One may disagree with much of what Mikhail Shishkin writes in this book; particularly with what seems to me to be contradictory. By giving numerous examples of how good literature has helped people survive in the most dramatic circumstances (the account of Anna Akhmatova and James Joyce is quite interesting in this sense) and how one can remain a decent person and do one's work honestly, even under a totalitarian regime ("He knew he was being used to demonstrate the human face of a slave empire, but he also knew that his music helped slaves to live," he writes about Dmitri Shostakovich), Shishkin arrives, in the Russian-language edition, at the following conclusion: "All my life, I felt solid ground under my feet, and it was Russian culture. Now, under my feet, there is emptiness." Well, how come –emptiness? All these authors whom Mikhail Shishkin speaks of with so much love, even when he criticizes them for certain positions that displease him; all these geniuses of Russian culture for whom he does not hide his admiration have not disappeared anywhere. One need only take their books from the shelf, listen to their music, to enter into dialogue – even into debate from which perhaps truth can be born.
In this collection, many take a beating: the Orthodox Church, the Russian people as a whole and "the progressive intelligentsia" in particular, Western Slavicists, thick literary journals, Switzerland where Mikhail Shishkin has lived for thirty years already... Many readers will certainly be shocked and consider these remarks as proof of gross ingratitude. Yet the author has the right to have his own opinion, and I will not contradict him.
At one point, Mikhail Shishkin writes that throughout its history, Russia has known only two states: order or the time of troubles. Let us apply this equation to a person whose "order" (peace of mind, of soul) has been replaced by spiritual turmoil caused as much by an understandable rejection of the injustices raging all around, as by awareness of the limitations of one's own means to overcome it. In Mikhail Shishkin's soul, as in that of many of my compatriots, this turmoil reigns today, this sensation of having lost one's footing, of treading water and self-destructing; and it is not for nothing that the last essay included in the French collection is titled "The Russian Ouroboros." However, in my opinion, worse than turmoil, more terrible than turmoil, there is only indifference; and the author certainly cannot be accused of this sin.
This is why, if the fate of Russian culture interests you, I recommend reading this work. To compare your own thoughts and feelings with those expressed by Mikhail Shishkin.

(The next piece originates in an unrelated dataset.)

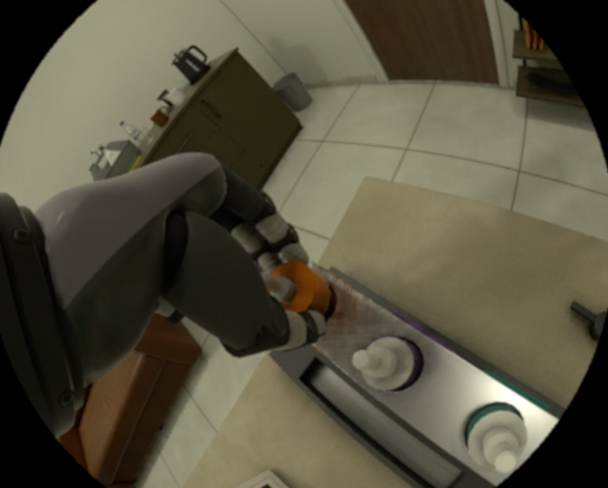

P.S. A few weeks ago, I had the opportunity to see, at the A. Griboyedov Russian Theatre in Tbilisi, a wonderful production of Anton Chekhov's "Uncle Vanya," directed by the very young Georgian director Nika Chikvaidze, born in 1992. The program quotes his words: "Does happiness exist? And if it exists, where is it located? People resemble passengers on a ship doomed to destruction, because they forget that happiness lies in small things, in self-love. The characters, prone to self-destruction, involuntarily destroy everything around them: forests, their fellow humans, themselves... They forget the profound meaning of human life: to do good. To be useful and indispensable to at least one person, in order to justify one's own existence." There too, the image of the ship. But one wants to believe that the course it has taken depends at least a little on the captain.